Most of these 48 were issued at a time when
rates were higher than today, making redemption
of the shares highly likely. Who wants to
purchase shares and have the issuing company
call them the next day? If you are looking for
call protection of at least a year (to avoid
short-term capital gain treatment), you’re
actually down to eight preferred stocks, seven
of which have the $25 par value that most
preferred stock investors favor.
So here is the list of the seven QDI-designated
preferred stocks that offer cumulative
dividends, investment grade ratings, a non-zero
trading volume with at least one year of call
protection and a $25 par value (sorted by
Current Yield, highest to lowest).

Note that the
highest QDI-designated payer is GRX-B from
Gabelli Healthcare & WellnessRx Trust at 5.875
percent.
(Source: CDx3 Notification Service database,
PreferredStockInvesting.com)
Non-QDI Peers
Using the same
criteria as a filter, here are the top seven
non-QDI preferreds with the highest current
yield (October 27, 2015 prices).

For comparability,
I sorted these lists by Current Yield here
rather than Yield-To-Call or Effective Annual
Return so the yield values indicate the annual
dividend return (i.e. the shares are not sold
within the first year so no capital gain/loss or
reinvested dividend income is reflected in the
yield values seen here).
Notice that while QDI-designated preferreds
offer a lower tax rate than their non-QDI peers,
they also pay less dividend income to begin
with.

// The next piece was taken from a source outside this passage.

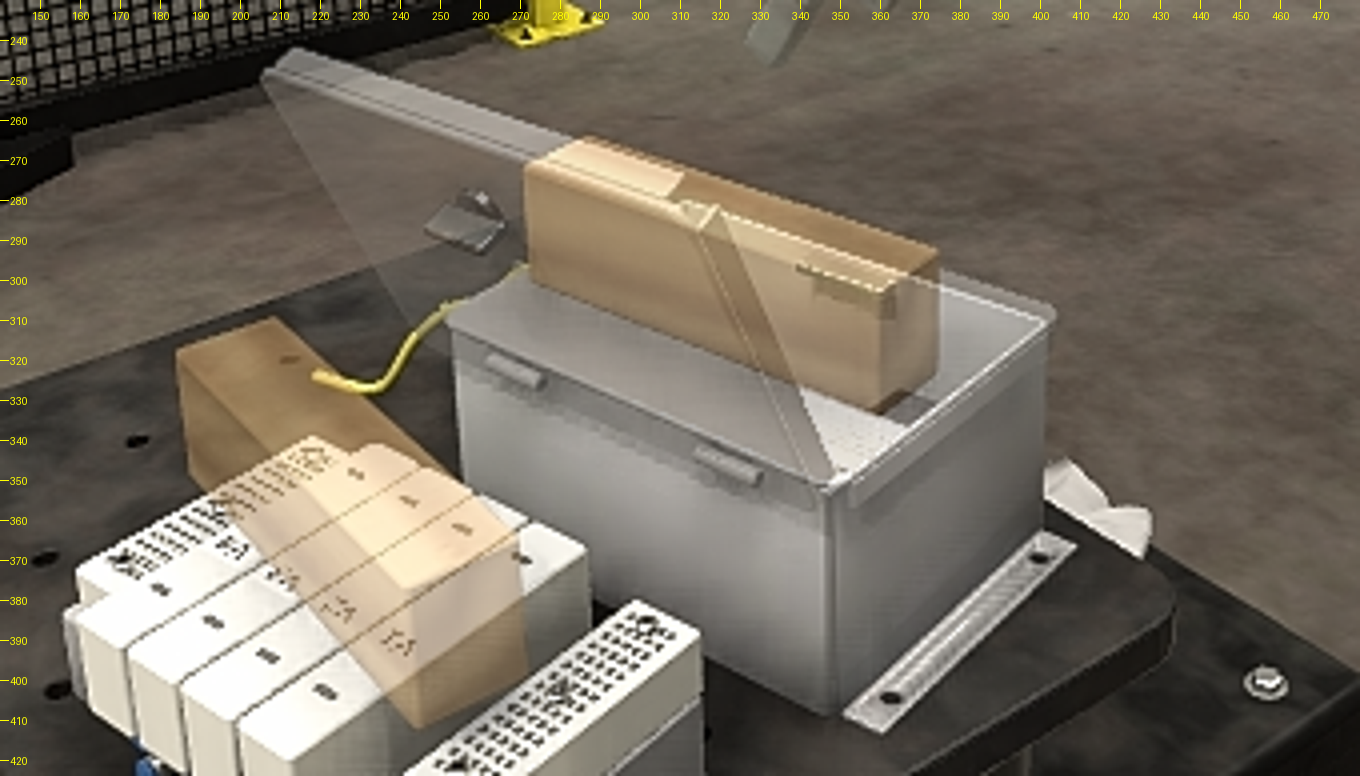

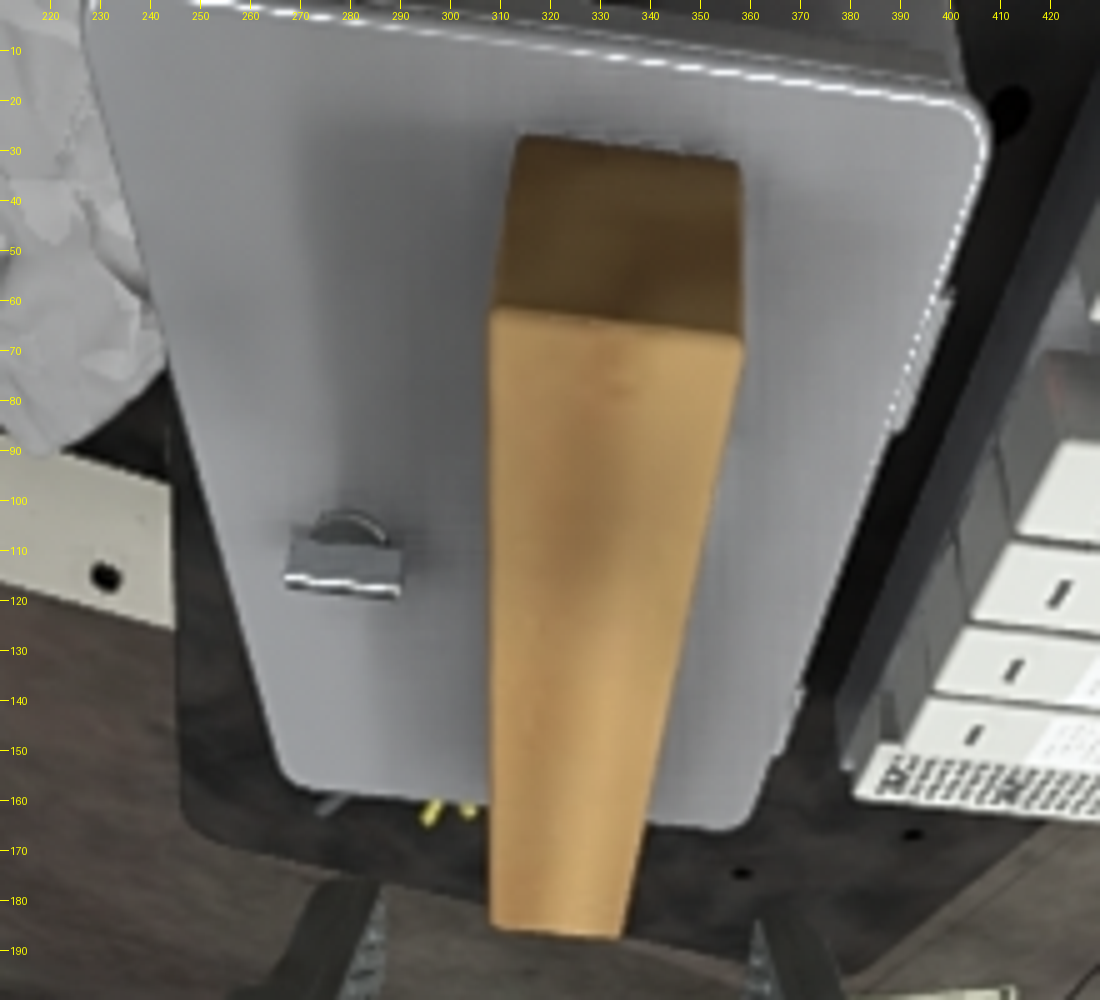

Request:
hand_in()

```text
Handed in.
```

In other words, the tax benefit offered by
the seven QDI-designated preferred stocks is at
least partially offset by the lower dividend
rate they offer when compared to very similar
non-QDI preferreds.

So at what point
is a preferred stock investor actually
benefiting from the lower tax rate offered by
QDI-designated preferred stocks?
6.95 Percent Coupon is
Break-Even
The answer, of
course, depends on which specific preferred
stocks are being compared and which tax bracket
you fall into. This next chart compares the
after-tax income produced by GRX-B, the highest
QDI payer, to the after-tax income offered by
the seven comparable non-QDI securities
(assuming a 28 percent regular income tax
bracket).

GRX-B pays $1.25
in after-tax dividend income. The break-even
dividend rate, where you start to become better
off by purchasing non-QDI shares rather than
shares of the QDI-designated GRX-B, is 6.95
percent. In other words, those holding shares of
the non-QDI HPT-D, DLR-H and CUBE-A are earning
higher after-tax income than the QDI-designated
GRX-B.
Return of Principal
On the principal
protection front, remember that issuers rarely
redeem preferred stocks that offer a coupon
below 6 percent. Public Storage, for example,
has never redeemed a preferred with a coupon
below 6.125 percent. As the highest QDI payer,
GRX-B offers a higher after-tax income than four
of our seven non-QDI peers, but at 5.875
percent, Gabelli is highly unlikely to ever
redeem GRX-B so it may be many years before GRX-B
shareholders see a return of their principal (if
ever).
Here’s another
case where the QDI-designated candidate may not
be all that it seems. This next chart presents
the after-tax income generated by these fourteen
nearly identical securities.

SCE-J from
Southern California Edison and DLR-I from
Digital Realty (which has yet to declare its
first dividend but is expected to shortly) offer
the same after-tax income at $1.14 per share.
But look at their market prices.

SCE-J offers a 5.375 percent coupon and is
selling for $26.56 per share; that’s $1.56 over
par. DLR-I, on the other hand, offers a 6.350
percent coupon but is priced $0.06 below par at
$24.94.
At 6.350 percent, DLR-I is not only much more
likely to be redeemed at some point by its
issuer (returning your principal), but today’s
buyers will realize a $0.06 per share capital
gain in the event of such a redemption.
What’s Next?
While being QDI-qualified
lowers the tax rate applied to your dividend
income, the lower coupon rate that QDI-qualified
preferred stocks offer can eliminate the tax
savings when compared to similar non-QDI
alternatives. And the higher coupons offered by
the non-QDI peers increase the likelihood of a
future redemption, meaning that the invested
principal of today’s buyers is highly likely to
be returned to them downstream.
There are currently 97 non-QDI, call-protected
preferred stocks (counting ETDS) offering
cumulative dividends and investment grade
Moody’s ratings. And 55 of these 97 non-QDI
candidates offer higher coupon rates than their
QDI-designated peers, so today’s non-QDI buyers
are much more likely to realize a future return
of their principal upon redemption.
These results will
vary, of course, depending on how the math works
out with the particular alternatives you may be
considering. But as we lean toward the end of
2015, this apples-to-apples comparison, or as
close as I could get to it, indicates that
favoring QDI-designated preferred stock for your
regular income (non-IRA) account may not be
delivering the after-tax benefit that you’ve
been counting on.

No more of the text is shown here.